Last week we looked at the "Modding" scene (pinball... not piercings *snicker snicker*) , specifically the different "physical" ways that pinball aficionados modified their games to suit their tastes. That included adding toys, changing game artwork, and personalizing bits of their games to make them specifically their own.
This week we're going to look at another huge side of modding, and that is the LIGHTING side. This type of modification involves the changing of lights in a game, most commonly from incandescent bulbs to newer, more versatile, LED types. This is done to suit the owners taste, and in many cases, improve the look of a game. There is also a huge benefit to LED's, in that they're cooler than older style incandescent bulbs, and they typically last thousands of hours longer. The added color potential of LED's also means one can change the look of the game, as old style bulbs only came in white, 99% of the time. The downside to using LED's is that in many cases they do not look the same as older bulbs, and pinball players like what they are accustomed to and find LED lighting to be ugly or negatively impact play. Also in earlier years, LED's were not as sophisticated and the results were less than promising, resulting in older incandescent bulbs holding favor until now.
LED's in pinball machines are nothing new, some games came with them (behind the scenes on pinball circuit boards) as early as the mid 70's on early Solid State games, and visible to the pinball player as early as 1987 (seen there in the shooter lane area on a Premier: Arena pinball game). Stern pinball has been messing with them to replace old style incandescent bulbs since at least 2004, but as you can see in the first 5 mins of that video (courtesy of mdclayton), LED's at the time were not quite as sophisticated as today and had issues, resulting in Stern continuing to use older bulbs until last year.
|Incandescent 555 wedge bulb on the left, it's LED equivalent on the right (old school flasher up top)...|
LED bulbs have gotten better lately, and are now available in many different colors, configurations, and brightnesses that can make older games really pop.
This has led to several major LED bulb vendors for the pinball community for hobbyists and owners to really trick out their games and modify the game's lighting.
|Metallica with custom LED lighting throughout|
Some major LED vendors for the community are:
Comet Pinball (My personal favorite, great prices, great variety!)
|Black Knight plastic with blue LED underneath|
|Check out that moon!

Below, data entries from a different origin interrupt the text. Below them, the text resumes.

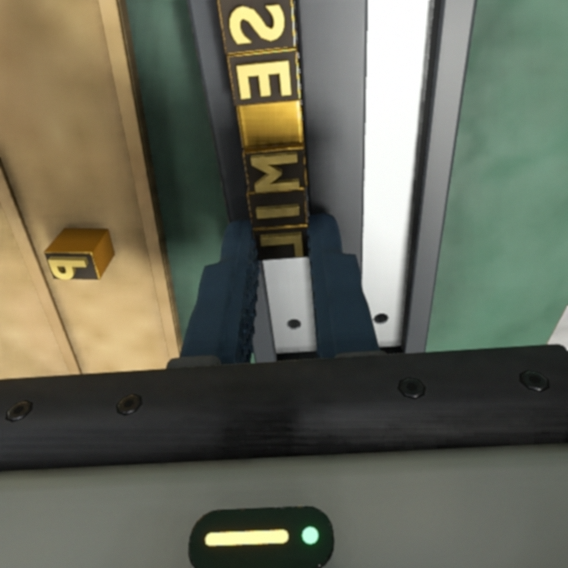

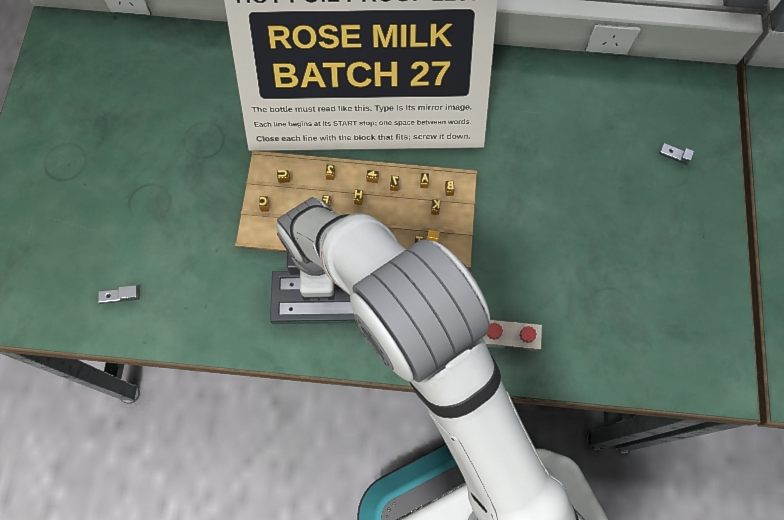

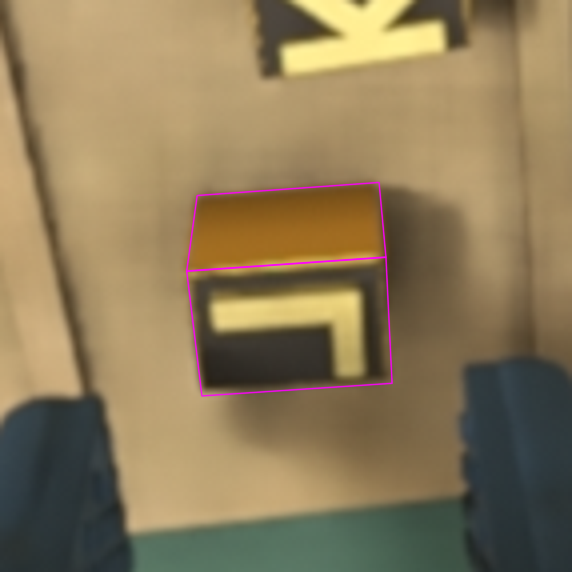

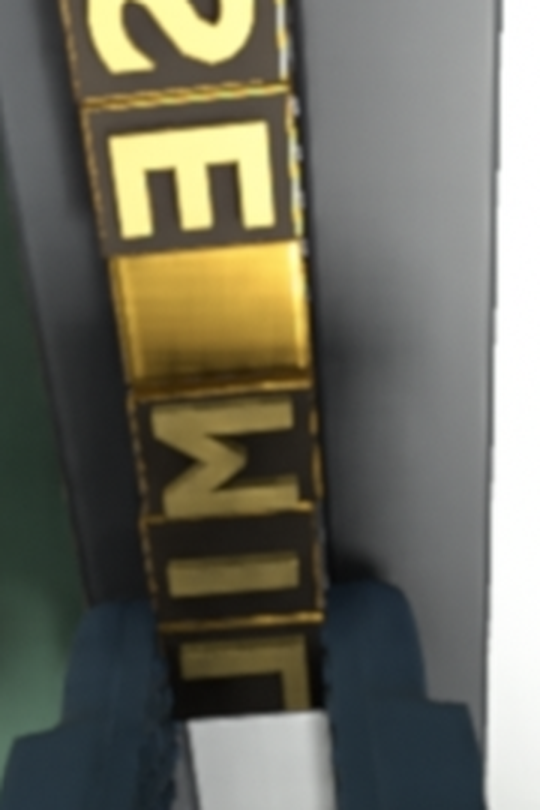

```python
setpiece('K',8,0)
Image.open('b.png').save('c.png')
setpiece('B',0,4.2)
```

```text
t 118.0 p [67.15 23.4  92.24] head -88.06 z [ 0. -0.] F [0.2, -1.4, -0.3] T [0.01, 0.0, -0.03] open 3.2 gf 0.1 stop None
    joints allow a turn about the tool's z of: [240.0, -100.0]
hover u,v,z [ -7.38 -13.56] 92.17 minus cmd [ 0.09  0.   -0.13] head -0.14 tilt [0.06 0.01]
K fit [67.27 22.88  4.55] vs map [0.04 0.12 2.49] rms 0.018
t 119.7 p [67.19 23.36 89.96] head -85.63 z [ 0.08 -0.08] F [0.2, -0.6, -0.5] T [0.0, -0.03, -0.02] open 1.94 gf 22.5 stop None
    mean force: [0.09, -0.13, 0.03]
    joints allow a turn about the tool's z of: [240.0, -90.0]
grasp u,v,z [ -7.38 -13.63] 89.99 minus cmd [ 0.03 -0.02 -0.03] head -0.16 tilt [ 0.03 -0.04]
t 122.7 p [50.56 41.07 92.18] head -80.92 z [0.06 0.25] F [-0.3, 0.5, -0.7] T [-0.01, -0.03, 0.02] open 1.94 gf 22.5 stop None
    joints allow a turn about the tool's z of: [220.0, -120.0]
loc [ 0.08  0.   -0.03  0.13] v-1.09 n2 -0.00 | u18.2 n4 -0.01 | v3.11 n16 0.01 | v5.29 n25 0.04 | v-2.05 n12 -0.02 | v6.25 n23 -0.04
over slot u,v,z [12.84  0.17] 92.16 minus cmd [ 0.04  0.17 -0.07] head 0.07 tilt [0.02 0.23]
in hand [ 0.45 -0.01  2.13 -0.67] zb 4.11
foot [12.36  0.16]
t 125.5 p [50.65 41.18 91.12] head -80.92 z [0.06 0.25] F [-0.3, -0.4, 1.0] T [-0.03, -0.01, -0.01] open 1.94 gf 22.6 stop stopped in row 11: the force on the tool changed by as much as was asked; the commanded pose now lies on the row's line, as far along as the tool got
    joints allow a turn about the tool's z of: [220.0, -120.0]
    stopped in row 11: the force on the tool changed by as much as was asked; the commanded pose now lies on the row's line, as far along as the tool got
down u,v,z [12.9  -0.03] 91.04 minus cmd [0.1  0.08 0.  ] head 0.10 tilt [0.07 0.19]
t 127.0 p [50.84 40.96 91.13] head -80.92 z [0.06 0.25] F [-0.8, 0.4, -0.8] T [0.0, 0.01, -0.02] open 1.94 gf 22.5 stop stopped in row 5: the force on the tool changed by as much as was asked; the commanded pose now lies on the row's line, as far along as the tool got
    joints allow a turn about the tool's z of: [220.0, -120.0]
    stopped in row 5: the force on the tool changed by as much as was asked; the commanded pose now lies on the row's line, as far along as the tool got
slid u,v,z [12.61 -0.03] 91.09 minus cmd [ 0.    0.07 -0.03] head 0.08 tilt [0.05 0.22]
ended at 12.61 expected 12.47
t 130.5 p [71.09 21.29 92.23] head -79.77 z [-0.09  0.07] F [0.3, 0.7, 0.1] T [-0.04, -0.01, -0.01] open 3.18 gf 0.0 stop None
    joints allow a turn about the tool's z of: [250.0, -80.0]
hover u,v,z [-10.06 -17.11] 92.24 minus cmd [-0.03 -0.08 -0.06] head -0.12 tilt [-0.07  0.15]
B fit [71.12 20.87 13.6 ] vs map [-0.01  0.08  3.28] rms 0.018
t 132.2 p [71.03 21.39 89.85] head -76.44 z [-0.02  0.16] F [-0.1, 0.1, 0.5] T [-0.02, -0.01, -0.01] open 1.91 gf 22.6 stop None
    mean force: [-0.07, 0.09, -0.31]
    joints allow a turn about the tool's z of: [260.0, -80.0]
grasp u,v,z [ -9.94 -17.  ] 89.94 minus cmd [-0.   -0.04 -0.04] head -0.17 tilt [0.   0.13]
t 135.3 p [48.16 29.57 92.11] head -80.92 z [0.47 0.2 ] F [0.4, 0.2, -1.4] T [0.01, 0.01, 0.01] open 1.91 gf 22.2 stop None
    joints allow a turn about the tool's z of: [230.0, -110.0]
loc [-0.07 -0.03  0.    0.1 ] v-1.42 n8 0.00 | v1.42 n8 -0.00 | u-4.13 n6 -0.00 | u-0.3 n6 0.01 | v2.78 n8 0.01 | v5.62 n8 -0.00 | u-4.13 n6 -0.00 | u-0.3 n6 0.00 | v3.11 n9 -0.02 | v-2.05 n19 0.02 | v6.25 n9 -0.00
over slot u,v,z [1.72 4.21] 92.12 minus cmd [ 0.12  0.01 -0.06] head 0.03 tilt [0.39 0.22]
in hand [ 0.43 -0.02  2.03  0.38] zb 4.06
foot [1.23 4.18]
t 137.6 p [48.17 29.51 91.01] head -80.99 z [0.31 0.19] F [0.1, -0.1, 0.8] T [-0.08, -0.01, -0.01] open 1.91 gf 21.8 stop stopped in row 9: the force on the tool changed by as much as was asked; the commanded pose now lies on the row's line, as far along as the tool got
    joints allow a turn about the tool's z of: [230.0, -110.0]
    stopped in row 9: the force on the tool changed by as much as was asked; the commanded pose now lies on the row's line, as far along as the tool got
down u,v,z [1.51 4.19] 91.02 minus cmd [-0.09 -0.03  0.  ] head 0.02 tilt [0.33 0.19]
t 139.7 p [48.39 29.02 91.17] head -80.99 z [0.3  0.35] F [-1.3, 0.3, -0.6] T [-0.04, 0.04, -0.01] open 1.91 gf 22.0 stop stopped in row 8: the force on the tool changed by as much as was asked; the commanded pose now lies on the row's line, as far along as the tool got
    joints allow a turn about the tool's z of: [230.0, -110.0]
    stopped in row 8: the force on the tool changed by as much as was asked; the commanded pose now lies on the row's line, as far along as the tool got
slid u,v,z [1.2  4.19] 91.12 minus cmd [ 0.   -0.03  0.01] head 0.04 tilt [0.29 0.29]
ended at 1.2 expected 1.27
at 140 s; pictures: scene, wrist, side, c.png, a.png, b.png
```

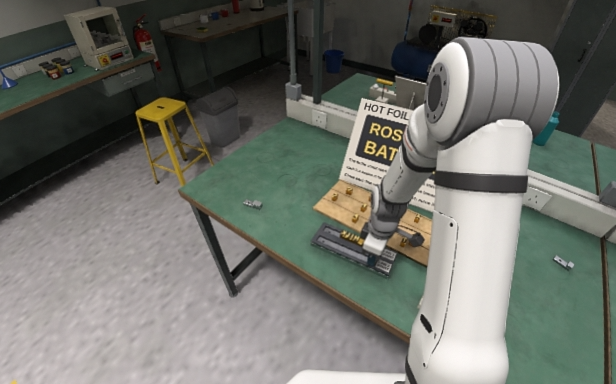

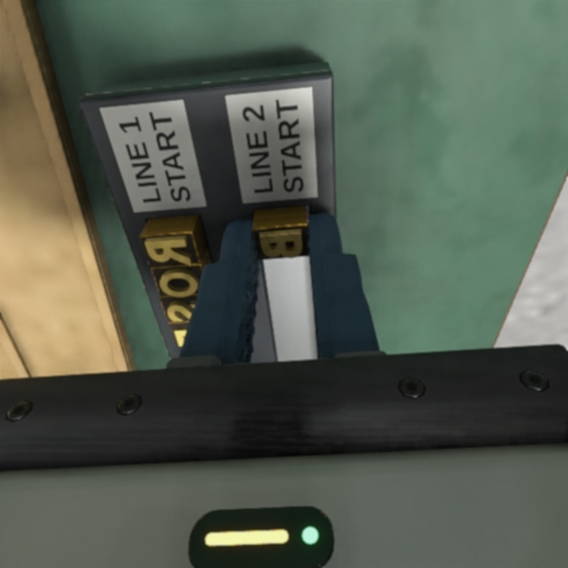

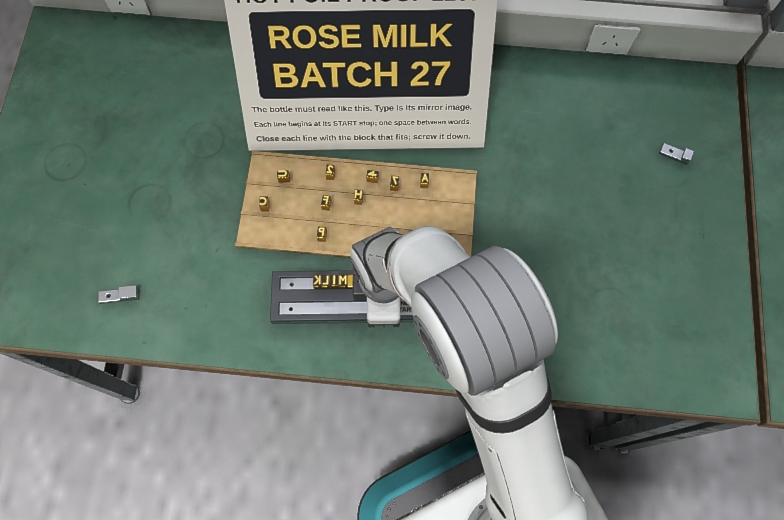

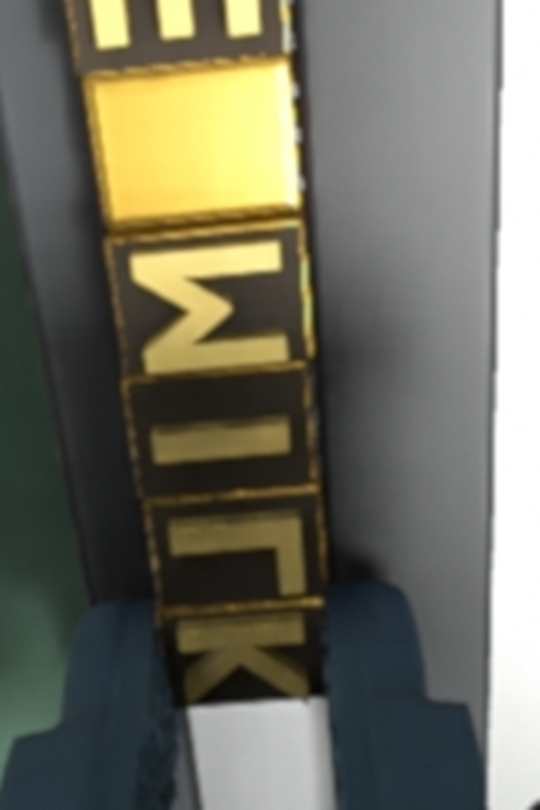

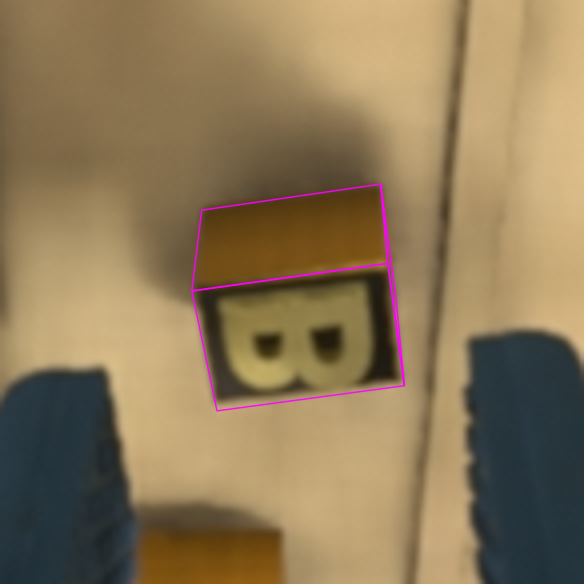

LED bulb ADDED to that spot for extra effect!!!|
With improvements in LED design, you now have dozens if not hundreds of different bulb styles and options to get the light and color just right for you. These vendors even provide entire kits so that you can just tell them the game you want to light up and they will send you all the bulbs in all the right colors to make your game look its best. The LED's themselves have been improved and many of the issues that people faced years ago are gone, so that even Stern has now adopted LED lighting as standard throughout all of their models.
|LED lighting on Stern's Star Trek: Pro|
This begs the question: "Is the old school incandescent going the way of the Dodo???" Not necessarily, as certain players and collectors will always want to remain traditional and not switch their games over, but for most other people and their games, as well as all newly manufactured titles from here on out, LED's seem to be here to stay. I guess you could say that Pinball is now officially in "The LED Era".